AI agents invoke run_jobset to trigger actions in Kicad. What it does depends on the arguments the agent supplies, and its effects often reach beyond the immediate call — builds kicked off, notifications sent, workflows started.
The tool executes pre-defined automation workflows from jobset files, which can trigger various side effects including file generation, format conversions, and project modifications. While not directly destructive, the execution of arbitrary jobsets creates significant risk since jobset contents determine actual effects and could be weaponized to cause data loss, unauthorized exports, or system resource consumption.

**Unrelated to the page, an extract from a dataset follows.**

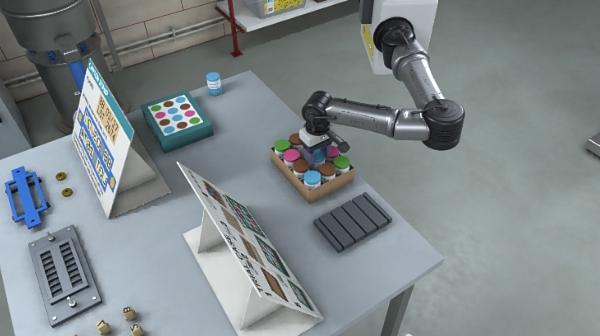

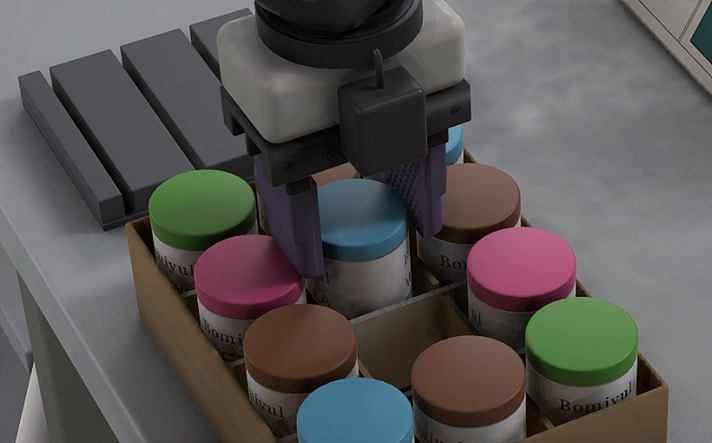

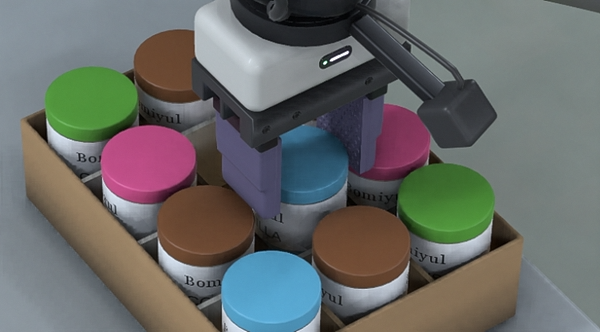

From the tool's definition Tool name 'run_jobset' combined with description 'Run a KiCad jobset file' indicates execution of an external automation workflow.
Attacks that exploit this kind of access
Run a KiCad jobset file. It is categorised as a Execute tool in the Kicad MCP Server, which means it can trigger actions or run processes. Use rate limits and argument validation.
Register the Kicad MCP server in PolicyLayer and add a rule for run_jobset: allow, deny, rate-limit, or require approval. Point your MCP client at the PolicyLayer proxy URL and the rule is enforced on every call, before it reaches Kicad. Nothing to install.
run_jobset is a Execute tool with high risk. Execute tools should be rate-limited and have argument validation enabled.
Yes. Add a rate_limit block to the run_jobset rule in your PolicyLayer policy. For example, setting max: 10 and window: 60 limits the tool to 10 calls per minute. Rate limits are tracked per agent session and reset automatically.
Set action: deny in the PolicyLayer policy for run_jobset. The AI agent will receive a policy violation error and cannot call the tool. You can also include a reason field to explain why the tool is blocked.
run_jobset is provided by the Kicad MCP server (productofamerica/mcp-server-kicad). PolicyLayer sits as a proxy in front of this server to enforce policies before tool calls reach the server.
Every MCP server has a record like this.
Type a name, get the same breakdown: verified identity, auth posture, risk grade, capabilities, recommended policy.